If we notice in the chart mentioned earlier, TE simply casts the computation layers into FP8, while everything else is in FP32. As a result this winds up utilizing the most memory but does so with the benefit of guaranteeing the least amount of loss in end accuracy during training.


MS-AMP takes a different approach to TransformersEngine by providing three different optimization levels to convert more operations in FP8 or FP16.

  • The base optimization level (O1), passes communications of the weights (such as in DDP) in FP8, stores the weights of the model in FP16, and leaves the optimizer states in FP32. The main benefit of this optimization level is that we can reduce the communication bandwidth by essentially half. Additionally, more GPU memory is saved due to 1/2 of everything being cast in FP8, and the weights being cast to FP16. Notably, both the optimizer states remain in FP32.

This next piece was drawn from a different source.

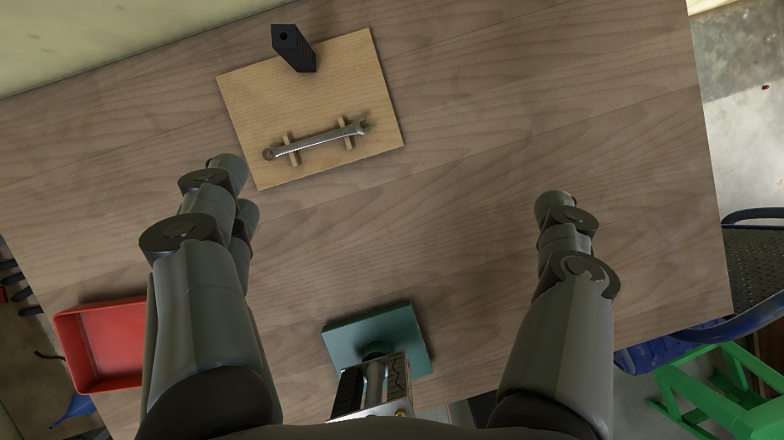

  • The second optimization level (O2) improves upon this by also reducing the precision of the optimizer states. One is in FP8 while the other is in FP16. Generally it’s been shown that this will only provide a net-gain of no degraded end accuracy, increased training speed, and reduced memory as now every state is either in FP16 or FP8.

  • Finally, MS-AMP has a third optimization level (O3) which helps during DDP scenarios such as DeepSpeed. The weights of the model in memory are fully cast to FP8, and the master weights are now stored in FP16. This fully reduces memory by the highest factor as now not only is almost everything in FP8, only two states are left in FP16. Currently, only DeepSpeed versions up through 0.9.2 are supported, so this capability is not included in the 🤗 Accelerate integration

Combining the two

More experiments need to be performed but it’s been noted that combining both MS-AMP and TransformersEngine can lead to the highest throughput by relying on NVIDIA’s optimized FP8 operators and utilizing how MS-AMP reduces the memory overhead.